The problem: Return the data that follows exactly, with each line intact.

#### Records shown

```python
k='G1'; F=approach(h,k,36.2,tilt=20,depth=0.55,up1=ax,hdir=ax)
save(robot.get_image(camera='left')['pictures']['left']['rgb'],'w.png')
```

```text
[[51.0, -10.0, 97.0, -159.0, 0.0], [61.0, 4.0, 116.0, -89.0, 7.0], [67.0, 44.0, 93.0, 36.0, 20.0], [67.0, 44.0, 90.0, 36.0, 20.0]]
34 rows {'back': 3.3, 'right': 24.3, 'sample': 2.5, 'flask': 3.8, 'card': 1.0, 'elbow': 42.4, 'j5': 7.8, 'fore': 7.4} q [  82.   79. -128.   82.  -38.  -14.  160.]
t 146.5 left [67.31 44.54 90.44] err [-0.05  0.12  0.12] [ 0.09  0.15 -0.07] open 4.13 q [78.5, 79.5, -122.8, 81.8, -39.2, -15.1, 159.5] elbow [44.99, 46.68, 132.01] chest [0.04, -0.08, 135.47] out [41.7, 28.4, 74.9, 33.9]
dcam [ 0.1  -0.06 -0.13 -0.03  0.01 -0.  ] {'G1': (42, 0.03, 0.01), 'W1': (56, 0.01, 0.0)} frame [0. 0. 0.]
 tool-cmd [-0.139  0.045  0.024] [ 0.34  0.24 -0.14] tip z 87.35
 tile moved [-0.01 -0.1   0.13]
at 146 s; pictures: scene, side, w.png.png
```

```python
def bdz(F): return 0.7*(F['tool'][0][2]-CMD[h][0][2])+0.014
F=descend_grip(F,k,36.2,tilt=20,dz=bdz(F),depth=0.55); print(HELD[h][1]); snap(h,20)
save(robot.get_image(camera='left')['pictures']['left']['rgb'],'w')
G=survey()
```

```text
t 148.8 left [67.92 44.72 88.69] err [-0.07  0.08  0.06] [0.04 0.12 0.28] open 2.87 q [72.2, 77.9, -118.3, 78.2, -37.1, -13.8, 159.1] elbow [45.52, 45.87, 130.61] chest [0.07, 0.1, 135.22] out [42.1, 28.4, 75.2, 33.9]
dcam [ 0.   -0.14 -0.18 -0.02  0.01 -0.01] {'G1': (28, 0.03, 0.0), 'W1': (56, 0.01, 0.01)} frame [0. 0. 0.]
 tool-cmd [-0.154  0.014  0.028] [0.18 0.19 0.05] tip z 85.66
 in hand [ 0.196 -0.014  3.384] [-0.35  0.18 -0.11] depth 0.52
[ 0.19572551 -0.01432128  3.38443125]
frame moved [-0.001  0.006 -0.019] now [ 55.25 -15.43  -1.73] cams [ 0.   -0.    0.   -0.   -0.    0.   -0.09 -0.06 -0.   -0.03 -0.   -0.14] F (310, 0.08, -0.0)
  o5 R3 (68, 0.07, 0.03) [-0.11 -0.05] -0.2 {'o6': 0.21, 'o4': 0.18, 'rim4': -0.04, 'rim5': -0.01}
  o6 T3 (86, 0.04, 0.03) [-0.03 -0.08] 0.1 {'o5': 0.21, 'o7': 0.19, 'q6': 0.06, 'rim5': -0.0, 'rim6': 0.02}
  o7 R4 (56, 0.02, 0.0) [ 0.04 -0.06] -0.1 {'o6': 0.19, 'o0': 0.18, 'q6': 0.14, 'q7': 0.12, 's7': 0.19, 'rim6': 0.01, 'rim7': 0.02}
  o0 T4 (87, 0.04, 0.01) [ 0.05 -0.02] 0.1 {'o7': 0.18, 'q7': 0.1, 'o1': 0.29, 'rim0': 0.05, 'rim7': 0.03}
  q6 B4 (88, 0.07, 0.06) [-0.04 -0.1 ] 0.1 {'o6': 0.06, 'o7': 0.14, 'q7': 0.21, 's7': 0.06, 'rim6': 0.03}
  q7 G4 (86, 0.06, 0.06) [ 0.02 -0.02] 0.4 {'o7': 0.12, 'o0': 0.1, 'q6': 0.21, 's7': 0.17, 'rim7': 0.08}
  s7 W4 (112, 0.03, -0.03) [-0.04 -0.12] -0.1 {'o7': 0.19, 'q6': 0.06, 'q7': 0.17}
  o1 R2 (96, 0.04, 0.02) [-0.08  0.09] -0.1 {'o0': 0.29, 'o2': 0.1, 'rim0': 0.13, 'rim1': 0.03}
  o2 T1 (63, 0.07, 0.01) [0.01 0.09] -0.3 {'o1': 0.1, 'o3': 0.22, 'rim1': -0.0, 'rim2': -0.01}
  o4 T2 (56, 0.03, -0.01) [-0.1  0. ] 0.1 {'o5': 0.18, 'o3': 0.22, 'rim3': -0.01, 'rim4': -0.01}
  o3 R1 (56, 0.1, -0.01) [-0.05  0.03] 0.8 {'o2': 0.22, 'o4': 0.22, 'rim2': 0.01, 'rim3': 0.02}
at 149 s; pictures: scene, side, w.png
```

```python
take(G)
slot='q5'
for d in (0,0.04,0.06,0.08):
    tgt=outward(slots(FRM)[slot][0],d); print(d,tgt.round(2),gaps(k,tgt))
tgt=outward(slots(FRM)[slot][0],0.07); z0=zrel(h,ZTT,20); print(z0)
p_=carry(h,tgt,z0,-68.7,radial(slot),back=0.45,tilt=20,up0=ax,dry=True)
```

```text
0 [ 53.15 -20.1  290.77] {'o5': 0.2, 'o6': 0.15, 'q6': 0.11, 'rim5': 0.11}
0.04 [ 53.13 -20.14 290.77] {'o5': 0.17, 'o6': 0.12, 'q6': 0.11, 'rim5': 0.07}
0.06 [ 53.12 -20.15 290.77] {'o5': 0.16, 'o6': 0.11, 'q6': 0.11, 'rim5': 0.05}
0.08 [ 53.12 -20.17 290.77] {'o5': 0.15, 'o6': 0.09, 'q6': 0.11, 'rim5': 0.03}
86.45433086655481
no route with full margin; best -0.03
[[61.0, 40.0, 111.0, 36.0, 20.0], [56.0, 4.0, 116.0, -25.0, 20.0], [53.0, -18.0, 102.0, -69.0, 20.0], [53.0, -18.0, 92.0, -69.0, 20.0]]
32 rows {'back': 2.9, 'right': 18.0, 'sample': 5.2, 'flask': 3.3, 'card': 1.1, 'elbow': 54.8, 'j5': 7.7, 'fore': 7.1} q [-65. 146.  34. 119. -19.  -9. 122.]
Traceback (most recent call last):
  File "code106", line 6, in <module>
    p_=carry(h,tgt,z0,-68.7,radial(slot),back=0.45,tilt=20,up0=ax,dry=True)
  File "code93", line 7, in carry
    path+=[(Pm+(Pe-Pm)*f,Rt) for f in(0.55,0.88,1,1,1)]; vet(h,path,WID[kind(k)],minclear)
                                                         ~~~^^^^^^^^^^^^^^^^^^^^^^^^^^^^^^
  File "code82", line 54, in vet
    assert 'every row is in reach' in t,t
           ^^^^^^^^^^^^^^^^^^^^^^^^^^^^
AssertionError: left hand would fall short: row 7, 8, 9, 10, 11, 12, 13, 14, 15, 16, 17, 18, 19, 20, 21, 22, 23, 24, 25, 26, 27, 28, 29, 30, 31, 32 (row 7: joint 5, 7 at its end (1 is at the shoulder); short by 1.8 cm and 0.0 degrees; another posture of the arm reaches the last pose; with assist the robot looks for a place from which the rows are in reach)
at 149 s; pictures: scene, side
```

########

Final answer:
```python
k='G1'; F=approach(h,k,36.2,tilt=20,depth=0.55,up1=ax,hdir=ax)
save(robot.get_image(camera='left')['pictures']['left']['rgb'],'w.png')
```

```text
[[51.0, -10.0, 97.0, -159.0, 0.0], [61.0, 4.0, 116.0, -89.0, 7.0], [67.0, 44.0, 93.0, 36.0, 20.0], [67.0, 44.0, 90.0, 36.0, 20.0]]
34 rows {'back': 3.3, 'right': 24.3, 'sample': 2.5, 'flask': 3.8, 'card': 1.0, 'elbow': 42.4, 'j5': 7.8, 'fore': 7.4} q [  82.   79. -128.   82.  -38.  -14.  160.]
t 146.5 left [67.31 44.54 90.44] err [-0.05  0.12  0.12] [ 0.09  0.15 -0.07] open 4.13 q [78.5, 79.5, -122.8, 81.8, -39.2, -15.1, 159.5] elbow [44.99, 46.68, 132.01] chest [0.04, -0.08, 135.47] out [41.7, 28.4, 74.9, 33.9]
dcam [ 0.1  -0.06 -0.13 -0.03  0.01 -0.  ] {'G1': (42, 0.03, 0.01), 'W1': (56, 0.01, 0.0)} frame [0. 0. 0.]
 tool-cmd [-0.139  0.045  0.024] [ 0.34  0.24 -0.14] tip z 87.35
 tile moved [-0.01 -0.1   0.13]
at 146 s; pictures: scene, side, w.png.png
```

```python
def bdz(F): return 0.7*(F['tool'][0][2]-CMD[h][0][2])+0.014
F=descend_grip(F,k,36.2,tilt=20,dz=bdz(F),depth=0.55); print(HELD[h][1]); snap(h,20)
save(robot.get_image(camera='left')['pictures']['left']['rgb'],'w')
G=survey()
```

```text
t 148.8 left [67.92 44.72 88.69] err [-0.07  0.08  0.06] [0.04 0.12 0.28] open 2.87 q [72.2, 77.9, -118.3, 78.2, -37.1, -13.8, 159.1] elbow [45.52, 45.87, 130.61] chest [0.07, 0.1, 135.22] out [42.1, 28.4, 75.2, 33.9]
dcam [ 0.   -0.14 -0.18 -0.02  0.01 -0.01] {'G1': (28, 0.03, 0.0), 'W1': (56, 0.01, 0.01)} frame [0. 0. 0.]
 tool-cmd [-0.154  0.014  0.028] [0.18 0.19 0.05] tip z 85.66
 in hand [ 0.196 -0.014  3.384] [-0.35  0.18 -0.11] depth 0.52
[ 0.19572551 -0.01432128  3.38443125]
frame moved [-0.001  0.006 -0.019] now [ 55.25 -15.43  -1.73] cams [ 0.   -0.    0.   -0.   -0.    0.   -0.09 -0.06 -0.   -0.03 -0.   -0.14] F (310, 0.08, -0.0)
  o5 R3 (68, 0.07, 0.03) [-0.11 -0.05] -0.2 {'o6': 0.21, 'o4': 0.18, 'rim4': -0.04, 'rim5': -0.01}
  o6 T3 (86, 0.04, 0.03) [-0.03 -0.08] 0.1 {'o5': 0.21, 'o7': 0.19, 'q6': 0.06, 'rim5': -0.0, 'rim6': 0.02}
  o7 R4 (56, 0.02, 0.0) [ 0.04 -0.06] -0.1 {'o6': 0.19, 'o0': 0.18, 'q6': 0.14, 'q7': 0.12, 's7': 0.19, 'rim6': 0.01, 'rim7': 0.02}
  o0 T4 (87, 0.04, 0.01) [ 0.05 -0.02] 0.1 {'o7': 0.18, 'q7': 0.1, 'o1': 0.29, 'rim0': 0.05, 'rim7': 0.03}
  q6 B4 (88, 0.07, 0.06) [-0.04 -0.1 ] 0.1 {'o6': 0.06, 'o7': 0.14, 'q7': 0.21, 's7': 0.06, 'rim6': 0.03}
  q7 G4 (86, 0.06, 0.06) [ 0.02 -0.02] 0.4 {'o7': 0.12, 'o0': 0.1, 'q6': 0.21, 's7': 0.17, 'rim7': 0.08}
  s7 W4 (112, 0.03, -0.03) [-0.04 -0.12] -0.1 {'o7': 0.19, 'q6': 0.06, 'q7': 0.17}
  o1 R2 (96, 0.04, 0.02) [-0.08  0.09] -0.1 {'o0': 0.29, 'o2': 0.1, 'rim0': 0.13, 'rim1': 0.03}
  o2 T1 (63, 0.07, 0.01) [0.01 0.09] -0.3 {'o1': 0.1, 'o3': 0.22, 'rim1': -0.0, 'rim2': -0.01}
  o4 T2 (56, 0.03, -0.01) [-0.1  0. ] 0.1 {'o5': 0.18, 'o3': 0.22, 'rim3': -0.01, 'rim4': -0.01}
  o3 R1 (56, 0.1, -0.01) [-0.05  0.03] 0.8 {'o2': 0.22, 'o4': 0.22, 'rim2': 0.01, 'rim3': 0.02}
at 149 s; pictures: scene, side, w.png
```

```python
take(G)
slot='q5'
for d in (0,0.04,0.06,0.08):
    tgt=outward(slots(FRM)[slot][0],d); print(d,tgt.round(2),gaps(k,tgt))
tgt=outward(slots(FRM)[slot][0],0.07); z0=zrel(h,ZTT,20); print(z0)
p_=carry(h,tgt,z0,-68.7,radial(slot),back=0.45,tilt=20,up0=ax,dry=True)
```

```text
0 [ 53.15 -20.1  290.77] {'o5': 0.2, 'o6': 0.15, 'q6': 0.11, 'rim5': 0.11}
0.04 [ 53.13 -20.14 290.77] {'o5': 0.17, 'o6': 0.12, 'q6': 0.11, 'rim5': 0.07}
0.06 [ 53.12 -20.15 290.77] {'o5': 0.16, 'o6': 0.11, 'q6': 0.11, 'rim5': 0.05}
0.08 [ 53.12 -20.17 290.77] {'o5': 0.15, 'o6': 0.09, 'q6': 0.11, 'rim5': 0.03}
86.45433086655481
no route with full margin; best -0.03
[[61.0, 40.0, 111.0, 36.0, 20.0], [56.0, 4.0, 116.0, -25.0, 20.0], [53.0, -18.0, 102.0, -69.0, 20.0], [53.0, -18.0, 92.0, -69.0, 20.0]]
32 rows {'back': 2.9, 'right': 18.0, 'sample': 5.2, 'flask': 3.3, 'card': 1.1, 'elbow': 54.8, 'j5': 7.7, 'fore': 7.1} q [-65. 146.  34. 119. -19.  -9. 122.]
Traceback (most recent call last):
  File "code106", line 6, in <module>
    p_=carry(h,tgt,z0,-68.7,radial(slot),back=0.45,tilt=20,up0=ax,dry=True)
  File "code93", line 7, in carry
    path+=[(Pm+(Pe-Pm)*f,Rt) for f in(0.55,0.88,1,1,1)]; vet(h,path,WID[kind(k)],minclear)
                                                         ~~~^^^^^^^^^^^^^^^^^^^^^^^^^^^^^^
  File "code82", line 54, in vet
    assert 'every row is in reach' in t,t
           ^^^^^^^^^^^^^^^^^^^^^^^^^^^^
AssertionError: left hand would fall short: row 7, 8, 9, 10, 11, 12, 13, 14, 15, 16, 17, 18, 19, 20, 21, 22, 23, 24, 25, 26, 27, 28, 29, 30, 31, 32 (row 7: joint 5, 7 at its end (1 is at the shoulder); short by 1.8 cm and 0.0 degrees; another posture of the arm reaches the last pose; with assist the robot looks for a place from which the rows are in reach)
at 149 s; pictures: scene, side
```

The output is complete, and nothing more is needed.